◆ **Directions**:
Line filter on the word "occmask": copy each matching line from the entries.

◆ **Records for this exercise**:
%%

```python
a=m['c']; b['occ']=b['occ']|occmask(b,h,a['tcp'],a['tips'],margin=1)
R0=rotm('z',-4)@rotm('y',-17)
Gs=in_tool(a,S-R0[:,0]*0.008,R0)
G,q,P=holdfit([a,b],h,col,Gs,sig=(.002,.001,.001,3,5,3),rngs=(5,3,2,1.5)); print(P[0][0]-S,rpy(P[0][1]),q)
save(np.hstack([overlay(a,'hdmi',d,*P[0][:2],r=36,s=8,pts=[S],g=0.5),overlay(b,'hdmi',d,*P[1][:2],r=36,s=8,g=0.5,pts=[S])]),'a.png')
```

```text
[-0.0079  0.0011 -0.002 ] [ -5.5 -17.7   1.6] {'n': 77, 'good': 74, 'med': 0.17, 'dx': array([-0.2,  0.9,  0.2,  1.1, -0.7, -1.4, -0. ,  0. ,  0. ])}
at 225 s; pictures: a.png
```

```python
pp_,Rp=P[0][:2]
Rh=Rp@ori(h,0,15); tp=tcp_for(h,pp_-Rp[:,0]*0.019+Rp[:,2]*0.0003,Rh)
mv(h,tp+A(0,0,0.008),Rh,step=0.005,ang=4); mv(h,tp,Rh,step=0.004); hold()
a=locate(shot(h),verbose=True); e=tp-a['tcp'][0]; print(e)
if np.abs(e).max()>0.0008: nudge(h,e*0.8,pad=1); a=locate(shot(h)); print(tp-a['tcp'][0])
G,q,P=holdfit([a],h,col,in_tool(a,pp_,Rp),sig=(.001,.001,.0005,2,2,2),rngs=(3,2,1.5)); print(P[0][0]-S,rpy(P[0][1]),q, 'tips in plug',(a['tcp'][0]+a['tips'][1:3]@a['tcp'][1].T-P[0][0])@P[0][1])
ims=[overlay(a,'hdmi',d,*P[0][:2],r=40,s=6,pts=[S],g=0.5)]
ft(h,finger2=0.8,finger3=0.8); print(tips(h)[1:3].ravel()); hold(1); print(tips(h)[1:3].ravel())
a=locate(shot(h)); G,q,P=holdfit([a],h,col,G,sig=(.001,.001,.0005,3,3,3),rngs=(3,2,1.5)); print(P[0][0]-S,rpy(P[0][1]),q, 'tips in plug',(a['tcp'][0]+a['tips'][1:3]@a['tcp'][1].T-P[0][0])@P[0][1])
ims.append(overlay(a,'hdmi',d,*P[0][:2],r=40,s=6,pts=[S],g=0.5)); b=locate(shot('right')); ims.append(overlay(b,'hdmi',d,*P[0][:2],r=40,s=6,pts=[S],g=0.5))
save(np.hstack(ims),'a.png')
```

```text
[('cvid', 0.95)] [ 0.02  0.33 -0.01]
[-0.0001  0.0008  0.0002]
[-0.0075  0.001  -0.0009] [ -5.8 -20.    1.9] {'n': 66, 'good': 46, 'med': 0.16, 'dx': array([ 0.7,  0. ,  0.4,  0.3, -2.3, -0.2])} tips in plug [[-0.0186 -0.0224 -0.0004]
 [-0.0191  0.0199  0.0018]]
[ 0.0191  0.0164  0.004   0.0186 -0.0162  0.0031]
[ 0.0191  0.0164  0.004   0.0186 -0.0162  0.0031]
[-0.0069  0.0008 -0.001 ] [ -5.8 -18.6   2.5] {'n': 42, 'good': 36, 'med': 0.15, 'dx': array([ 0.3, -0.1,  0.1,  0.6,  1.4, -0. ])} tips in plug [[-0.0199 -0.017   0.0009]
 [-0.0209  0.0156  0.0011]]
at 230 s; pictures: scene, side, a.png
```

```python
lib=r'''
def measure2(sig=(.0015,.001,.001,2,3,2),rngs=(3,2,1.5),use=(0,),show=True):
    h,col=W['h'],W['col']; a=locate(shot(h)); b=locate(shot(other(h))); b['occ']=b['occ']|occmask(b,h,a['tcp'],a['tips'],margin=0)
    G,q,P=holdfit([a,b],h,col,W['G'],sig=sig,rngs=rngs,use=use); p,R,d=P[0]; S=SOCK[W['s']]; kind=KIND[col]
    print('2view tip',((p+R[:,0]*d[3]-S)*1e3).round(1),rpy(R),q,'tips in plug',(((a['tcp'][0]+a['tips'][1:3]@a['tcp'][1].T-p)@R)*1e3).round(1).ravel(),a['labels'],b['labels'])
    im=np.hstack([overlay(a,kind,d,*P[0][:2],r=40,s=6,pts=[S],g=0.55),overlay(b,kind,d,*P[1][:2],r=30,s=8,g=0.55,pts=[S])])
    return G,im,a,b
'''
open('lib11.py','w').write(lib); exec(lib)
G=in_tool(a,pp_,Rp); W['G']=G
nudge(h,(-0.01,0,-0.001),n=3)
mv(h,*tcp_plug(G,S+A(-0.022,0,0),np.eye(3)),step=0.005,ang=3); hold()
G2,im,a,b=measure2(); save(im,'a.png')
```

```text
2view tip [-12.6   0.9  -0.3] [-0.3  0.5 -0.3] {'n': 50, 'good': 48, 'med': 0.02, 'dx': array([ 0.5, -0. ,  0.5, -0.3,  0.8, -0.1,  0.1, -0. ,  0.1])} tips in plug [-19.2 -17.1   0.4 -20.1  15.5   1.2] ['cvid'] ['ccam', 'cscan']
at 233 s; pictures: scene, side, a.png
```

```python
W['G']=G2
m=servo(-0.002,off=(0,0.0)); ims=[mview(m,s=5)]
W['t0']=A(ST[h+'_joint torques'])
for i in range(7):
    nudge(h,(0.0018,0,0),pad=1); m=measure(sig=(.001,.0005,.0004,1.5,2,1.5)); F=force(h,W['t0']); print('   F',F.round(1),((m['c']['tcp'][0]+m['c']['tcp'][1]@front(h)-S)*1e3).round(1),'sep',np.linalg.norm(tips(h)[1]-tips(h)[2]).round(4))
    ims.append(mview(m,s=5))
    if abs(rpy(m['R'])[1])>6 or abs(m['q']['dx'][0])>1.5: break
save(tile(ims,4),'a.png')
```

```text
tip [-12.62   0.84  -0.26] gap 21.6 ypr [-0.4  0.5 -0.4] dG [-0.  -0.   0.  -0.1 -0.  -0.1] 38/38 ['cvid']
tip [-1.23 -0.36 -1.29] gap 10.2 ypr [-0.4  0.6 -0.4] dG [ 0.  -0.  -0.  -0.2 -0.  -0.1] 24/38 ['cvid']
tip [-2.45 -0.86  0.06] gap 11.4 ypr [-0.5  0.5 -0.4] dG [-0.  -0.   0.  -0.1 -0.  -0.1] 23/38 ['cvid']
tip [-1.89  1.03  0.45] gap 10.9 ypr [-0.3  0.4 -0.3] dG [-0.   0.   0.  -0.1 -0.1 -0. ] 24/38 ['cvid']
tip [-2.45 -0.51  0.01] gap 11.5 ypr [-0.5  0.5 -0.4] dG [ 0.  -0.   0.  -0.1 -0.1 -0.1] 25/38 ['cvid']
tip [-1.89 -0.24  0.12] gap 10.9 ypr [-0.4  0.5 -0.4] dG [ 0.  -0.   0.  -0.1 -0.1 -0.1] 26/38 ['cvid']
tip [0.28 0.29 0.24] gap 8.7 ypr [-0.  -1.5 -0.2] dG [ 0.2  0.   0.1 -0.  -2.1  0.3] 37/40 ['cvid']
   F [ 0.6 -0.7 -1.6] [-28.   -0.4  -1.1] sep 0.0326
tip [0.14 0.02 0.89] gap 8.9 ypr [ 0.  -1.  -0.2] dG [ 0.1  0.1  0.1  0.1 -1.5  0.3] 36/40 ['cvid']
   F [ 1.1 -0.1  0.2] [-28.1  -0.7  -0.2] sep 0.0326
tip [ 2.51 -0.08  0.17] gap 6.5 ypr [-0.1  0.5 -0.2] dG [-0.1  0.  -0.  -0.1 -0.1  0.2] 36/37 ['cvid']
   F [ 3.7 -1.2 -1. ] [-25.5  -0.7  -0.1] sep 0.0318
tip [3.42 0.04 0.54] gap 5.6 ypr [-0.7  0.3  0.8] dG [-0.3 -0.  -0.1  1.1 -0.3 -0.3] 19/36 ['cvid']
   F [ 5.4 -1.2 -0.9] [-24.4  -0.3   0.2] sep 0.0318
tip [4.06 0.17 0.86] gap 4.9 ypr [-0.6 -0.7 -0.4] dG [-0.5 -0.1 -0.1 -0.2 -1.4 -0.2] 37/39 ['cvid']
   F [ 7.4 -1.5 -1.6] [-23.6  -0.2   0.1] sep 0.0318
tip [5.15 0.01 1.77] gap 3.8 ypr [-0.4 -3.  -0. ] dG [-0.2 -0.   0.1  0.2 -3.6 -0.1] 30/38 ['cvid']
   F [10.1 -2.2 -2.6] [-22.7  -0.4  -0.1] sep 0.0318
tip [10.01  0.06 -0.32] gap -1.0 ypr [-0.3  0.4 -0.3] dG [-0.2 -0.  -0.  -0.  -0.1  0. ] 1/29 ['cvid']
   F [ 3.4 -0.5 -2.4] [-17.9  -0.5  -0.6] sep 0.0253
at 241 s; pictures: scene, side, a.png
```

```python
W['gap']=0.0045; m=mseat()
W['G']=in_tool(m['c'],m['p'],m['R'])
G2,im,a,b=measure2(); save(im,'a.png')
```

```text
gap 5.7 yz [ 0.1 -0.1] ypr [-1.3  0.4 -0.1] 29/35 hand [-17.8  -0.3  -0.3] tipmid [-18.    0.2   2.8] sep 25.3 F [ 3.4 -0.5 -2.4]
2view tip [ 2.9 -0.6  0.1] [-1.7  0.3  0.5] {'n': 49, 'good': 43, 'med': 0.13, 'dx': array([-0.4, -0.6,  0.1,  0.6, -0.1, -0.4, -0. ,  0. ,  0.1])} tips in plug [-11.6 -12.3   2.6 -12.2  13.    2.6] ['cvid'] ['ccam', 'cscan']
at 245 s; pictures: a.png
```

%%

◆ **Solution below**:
a=m['c']; b['occ']=b['occ']|occmask(b,h,a['tcp'],a['tips'],margin=1)
    h,col=W['h'],W['col']; a=locate(shot(h)); b=locate(shot(other(h))); b['occ']=b['occ']|occmask(b,h,a['tcp'],a['tips'],margin=0)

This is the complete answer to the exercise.